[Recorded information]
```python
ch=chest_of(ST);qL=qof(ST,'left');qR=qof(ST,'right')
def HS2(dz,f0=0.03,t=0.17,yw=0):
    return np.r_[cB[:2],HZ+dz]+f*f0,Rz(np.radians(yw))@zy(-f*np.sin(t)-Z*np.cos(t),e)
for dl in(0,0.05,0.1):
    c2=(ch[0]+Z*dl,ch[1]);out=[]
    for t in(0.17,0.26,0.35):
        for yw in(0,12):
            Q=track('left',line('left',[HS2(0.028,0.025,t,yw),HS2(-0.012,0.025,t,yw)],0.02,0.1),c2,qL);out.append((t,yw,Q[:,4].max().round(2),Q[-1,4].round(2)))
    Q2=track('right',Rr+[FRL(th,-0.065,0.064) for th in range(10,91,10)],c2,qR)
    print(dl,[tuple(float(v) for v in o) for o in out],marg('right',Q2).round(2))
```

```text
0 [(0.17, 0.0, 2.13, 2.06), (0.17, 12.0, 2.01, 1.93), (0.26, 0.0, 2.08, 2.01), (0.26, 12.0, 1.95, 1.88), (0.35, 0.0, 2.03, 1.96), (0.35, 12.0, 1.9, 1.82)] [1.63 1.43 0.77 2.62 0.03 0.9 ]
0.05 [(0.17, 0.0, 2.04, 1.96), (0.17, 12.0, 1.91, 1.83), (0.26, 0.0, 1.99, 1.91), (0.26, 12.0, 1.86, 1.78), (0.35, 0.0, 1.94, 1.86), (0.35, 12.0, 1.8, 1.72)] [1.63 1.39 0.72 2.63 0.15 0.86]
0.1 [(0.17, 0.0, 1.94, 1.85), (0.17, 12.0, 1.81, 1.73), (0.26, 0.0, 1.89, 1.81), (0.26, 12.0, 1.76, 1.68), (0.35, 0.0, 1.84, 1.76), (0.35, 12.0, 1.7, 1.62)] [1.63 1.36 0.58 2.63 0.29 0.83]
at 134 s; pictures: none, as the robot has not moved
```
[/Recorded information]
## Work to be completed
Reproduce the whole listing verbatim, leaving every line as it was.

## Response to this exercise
```python
ch=chest_of(ST);qL=qof(ST,'left');qR=qof(ST,'right')
def HS2(dz,f0=0.03,t=0.17,yw=0):
    return np.r_[cB[:2],HZ+dz]+f*f0,Rz(np.radians(yw))@zy(-f*np.sin(t)-Z*np.cos(t),e)
for dl in(0,0.05,0.1):
    c2=(ch[0]+Z*dl,ch[1]);out=[]
    for t in(0.17,0.26,0.35):
        for yw in(0,12):
            Q=track('left',line('left',[HS2(0.028,0.025,t,yw),HS2(-0.012,0.025,t,yw)],0.02,0.1),c2,qL);out.append((t,yw,Q[:,4].max().round(2),Q[-1,4].round(2)))
    Q2=track('right',Rr+[FRL(th,-0.065,0.064) for th in range(10,91,10)],c2,qR)
    print(dl,[tuple(float(v) for v in o) for o in out],marg('right',Q2).round(2))
```

```text
0 [(0.17, 0.0, 2.13, 2.06), (0.17, 12.0, 2.01, 1.93), (0.26, 0.0, 2.08, 2.01), (0.26, 12.0, 1.95, 1.88), (0.35, 0.0, 2.03, 1.96), (0.35, 12.0, 1.9, 1.82)] [1.63 1.43 0.77 2.62 0.03 0.9 ]
0.05 [(0.17, 0.0, 2.04, 1.96), (0.17, 12.0, 1.91, 1.83), (0.26, 0.0, 1.99, 1.91), (0.26, 12.0, 1.86, 1.78), (0.35, 0.0, 1.94, 1.86), (0.35, 12.0, 1.8, 1.72)] [1.63 1.39 0.72 2.63 0.15 0.86]
0.1 [(0.17, 0.0, 1.94, 1.85), (0.17, 12.0, 1.81, 1.73), (0.26, 0.0, 1.89, 1.81), (0.26, 12.0, 1.76, 1.68), (0.35, 0.0, 1.84, 1.76), (0.35, 12.0, 1.7, 1.62)] [1.63 1.36 0.58 2.63 0.29 0.83]
at 134 s; pictures: none, as the robot has not moved
```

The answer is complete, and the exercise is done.